The mucosal response to infection and regulation of mucosal immune responses

Answer 18

The major role of mucosal immunity is to protect against a huge variety of enteric pathogens

The response must be able to recognise and respond to any pathogen, but must not produce the same response to harmless antigens (eg food) or commensal organisms

The mucosal immune response has to balance these competing demands

Question 19

Enteric pathogens cause a local inflammatory response

Answer 19

The innate immune system is usually sufficient to eliminate the variety of gut infections that can take place

Pattern recognition receptors (PRRs) like the toll-like receptors (TLR) present on epithelial cells are important in this process

Ligation of TLR stimulates release of cytokines & chemokines which attract monocytes eosinophils and T cells out of the blood and the release of antimicrobial peptides

Tissue resident dendritic cells are also attracted
– Stimulation of costimulatory molecules on the dendritic cells overcomes their normally relatively unresponsive state in the gut

Question 20

pathogens can harness what processes?

Answer 20

The inflammatory response and M cell transport can be harnessed by pathogens to aid their entry into gut epithelia-eg Salmonella enterica

salmonellae enter and kill M cells, and then infect macrophages and epithelial cells

Question 21

The GIT is a major source of antigen

Answer 21

The majority of antigens in the intestinal tract come either from food or commensal bacteria not from pathogenic organisms.

These do not raise an immune response even though they should be considered as non-self since not in the thymus when T cells are educated.

This phenomenon is known as oral tolerance and attempts have been made to harness it for the treatment of autoimmune disease.

Question 22

how is the mucosal immune system is balanced

Answer 22

protective immunity and mucosal tolerance

BY:
antigens
primary Ig production
primary T cell response
response to antigen reexposure

Question 23

how is the balance of microorganisms in the gut?

and the role of dendritic cells?

Answer 23

Peaceful coexistance of commensal organisms in the gut

Mucosal dendritic cells regulate the balance between the induction of tolerance or immunity in the intestine

Question 24

Reasons for a lack of response to food and commensals

Answer 24

The commensal organisms and food antigens do not carry the danger signals recognised by the TLRs on the surface of macrophages and dendritic cells (PAMPs).

Hence they do not stimulate an inflammatory response which is necessary to generate an immune response.

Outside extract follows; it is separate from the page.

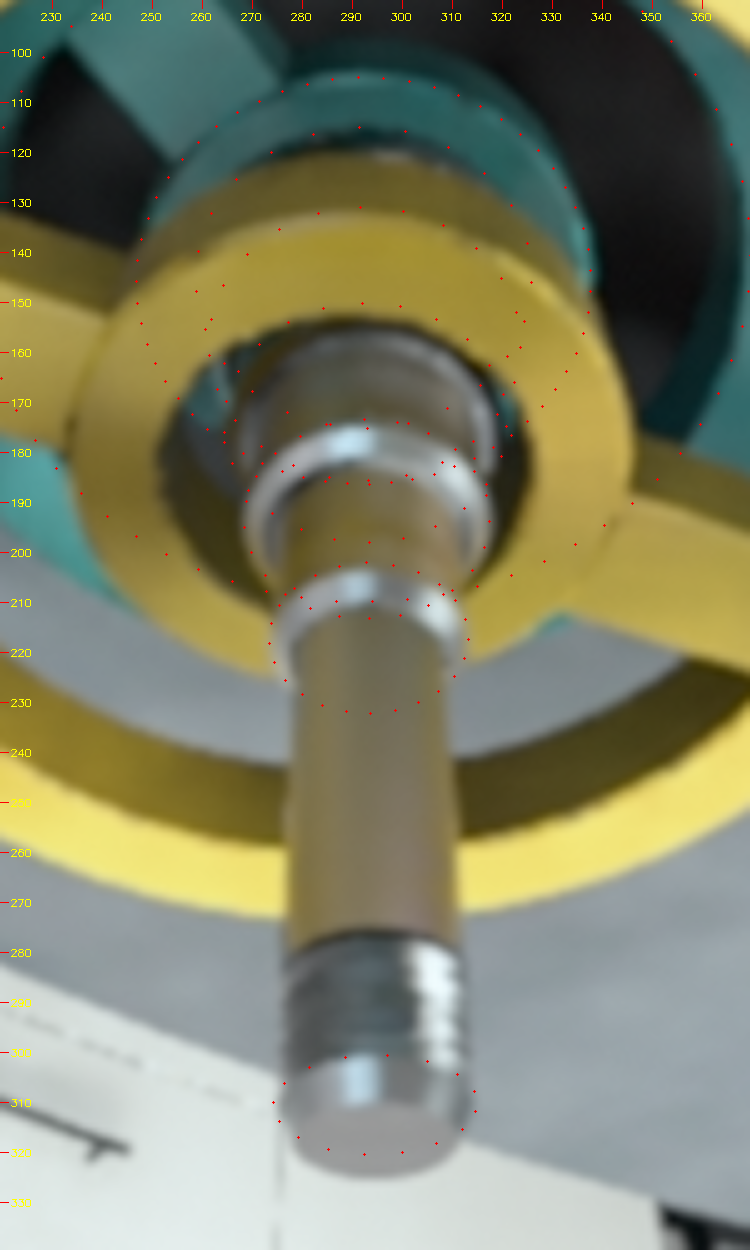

Commensal gut flora also inhibit the activation of dendritic cells, by production of molecules like prostaglandin- these cells give out weak co-stimulatory signals to CD4+ T cells making them differentiate into regulatory T cells and preventing them from activating to TH1 or TH2 cells.

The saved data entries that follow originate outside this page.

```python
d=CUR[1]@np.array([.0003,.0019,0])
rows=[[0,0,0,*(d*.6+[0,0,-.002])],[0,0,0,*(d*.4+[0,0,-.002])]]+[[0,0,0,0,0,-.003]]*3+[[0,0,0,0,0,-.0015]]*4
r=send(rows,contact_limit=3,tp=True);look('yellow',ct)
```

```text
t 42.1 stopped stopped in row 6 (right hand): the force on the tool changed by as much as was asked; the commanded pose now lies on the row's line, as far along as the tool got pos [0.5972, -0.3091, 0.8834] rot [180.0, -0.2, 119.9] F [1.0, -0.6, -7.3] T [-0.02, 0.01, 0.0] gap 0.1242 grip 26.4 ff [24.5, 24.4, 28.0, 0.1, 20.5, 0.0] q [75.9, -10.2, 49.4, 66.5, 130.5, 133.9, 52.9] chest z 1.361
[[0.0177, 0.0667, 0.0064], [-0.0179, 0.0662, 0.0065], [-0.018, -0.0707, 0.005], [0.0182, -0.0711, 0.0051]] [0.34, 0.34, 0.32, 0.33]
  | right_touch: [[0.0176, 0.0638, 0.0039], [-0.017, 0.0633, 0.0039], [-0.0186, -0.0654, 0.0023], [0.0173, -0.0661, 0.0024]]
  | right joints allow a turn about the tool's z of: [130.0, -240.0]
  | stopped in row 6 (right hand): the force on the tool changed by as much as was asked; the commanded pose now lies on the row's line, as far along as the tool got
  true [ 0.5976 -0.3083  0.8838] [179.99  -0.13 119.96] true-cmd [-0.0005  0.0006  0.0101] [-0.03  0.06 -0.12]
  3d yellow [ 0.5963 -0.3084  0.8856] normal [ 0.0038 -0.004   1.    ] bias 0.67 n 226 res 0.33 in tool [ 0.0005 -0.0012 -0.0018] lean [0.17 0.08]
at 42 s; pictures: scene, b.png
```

Regulatory CD4+ T cells generate anti inflammatory cytokines and stimulate an anti inflammatory local IgA response by class switching.

Question 25

Can oral tolerance be useful in a medical environment?

Answer 25

Production of oral/mucosal tolerance increases levels of TGFβ which has many immunosuppressive properties.

Generation of mucosal tolerance in animal models of inflammatory disease has protective properties for that disease eg experimentally induced arthritis and encephalomyelitis.

This raises the possibility of using induced oral tolerance in treatment of human inflammatory disease, though trials have not been very promising for the treatment of established disease.